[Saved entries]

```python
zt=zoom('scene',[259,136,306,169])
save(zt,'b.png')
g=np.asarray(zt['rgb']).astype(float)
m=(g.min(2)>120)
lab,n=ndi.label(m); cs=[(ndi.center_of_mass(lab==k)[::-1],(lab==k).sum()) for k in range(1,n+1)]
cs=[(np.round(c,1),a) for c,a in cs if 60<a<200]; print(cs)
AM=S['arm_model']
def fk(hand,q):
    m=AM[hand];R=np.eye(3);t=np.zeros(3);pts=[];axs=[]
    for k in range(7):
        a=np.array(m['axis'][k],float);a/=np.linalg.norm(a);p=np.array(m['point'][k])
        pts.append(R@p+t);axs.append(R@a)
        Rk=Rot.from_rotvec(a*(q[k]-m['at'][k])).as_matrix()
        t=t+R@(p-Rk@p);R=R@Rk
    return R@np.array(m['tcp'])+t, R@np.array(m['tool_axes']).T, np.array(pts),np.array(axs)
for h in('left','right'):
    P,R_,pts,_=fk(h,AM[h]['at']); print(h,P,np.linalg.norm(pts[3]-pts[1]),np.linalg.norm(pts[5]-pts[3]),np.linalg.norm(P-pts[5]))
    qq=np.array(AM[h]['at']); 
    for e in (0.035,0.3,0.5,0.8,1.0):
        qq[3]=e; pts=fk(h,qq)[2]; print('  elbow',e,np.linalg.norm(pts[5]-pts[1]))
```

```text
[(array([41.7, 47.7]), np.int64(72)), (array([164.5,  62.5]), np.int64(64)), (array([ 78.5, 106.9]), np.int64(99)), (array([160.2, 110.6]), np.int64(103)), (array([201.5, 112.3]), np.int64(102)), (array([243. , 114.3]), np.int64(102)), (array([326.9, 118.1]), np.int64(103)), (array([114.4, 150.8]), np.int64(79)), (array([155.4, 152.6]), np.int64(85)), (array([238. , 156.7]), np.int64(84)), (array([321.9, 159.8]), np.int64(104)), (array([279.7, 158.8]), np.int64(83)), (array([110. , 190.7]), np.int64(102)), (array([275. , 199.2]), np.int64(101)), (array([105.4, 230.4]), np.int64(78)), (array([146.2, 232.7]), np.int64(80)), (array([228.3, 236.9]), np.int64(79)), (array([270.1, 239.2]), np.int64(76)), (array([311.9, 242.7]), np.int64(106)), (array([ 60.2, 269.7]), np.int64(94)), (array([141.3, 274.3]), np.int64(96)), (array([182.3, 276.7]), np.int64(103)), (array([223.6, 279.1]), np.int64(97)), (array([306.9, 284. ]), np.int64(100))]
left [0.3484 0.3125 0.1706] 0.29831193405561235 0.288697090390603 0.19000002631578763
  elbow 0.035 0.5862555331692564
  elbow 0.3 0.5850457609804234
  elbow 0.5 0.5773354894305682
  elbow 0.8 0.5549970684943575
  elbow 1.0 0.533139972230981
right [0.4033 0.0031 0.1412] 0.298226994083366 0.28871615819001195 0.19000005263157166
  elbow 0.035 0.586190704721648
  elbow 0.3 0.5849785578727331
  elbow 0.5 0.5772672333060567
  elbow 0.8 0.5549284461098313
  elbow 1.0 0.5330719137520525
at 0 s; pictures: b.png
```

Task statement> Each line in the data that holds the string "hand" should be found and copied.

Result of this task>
def fk(hand,q):
    m=AM[hand];R=np.eye(3);t=np.zeros(3);pts=[];axs=[]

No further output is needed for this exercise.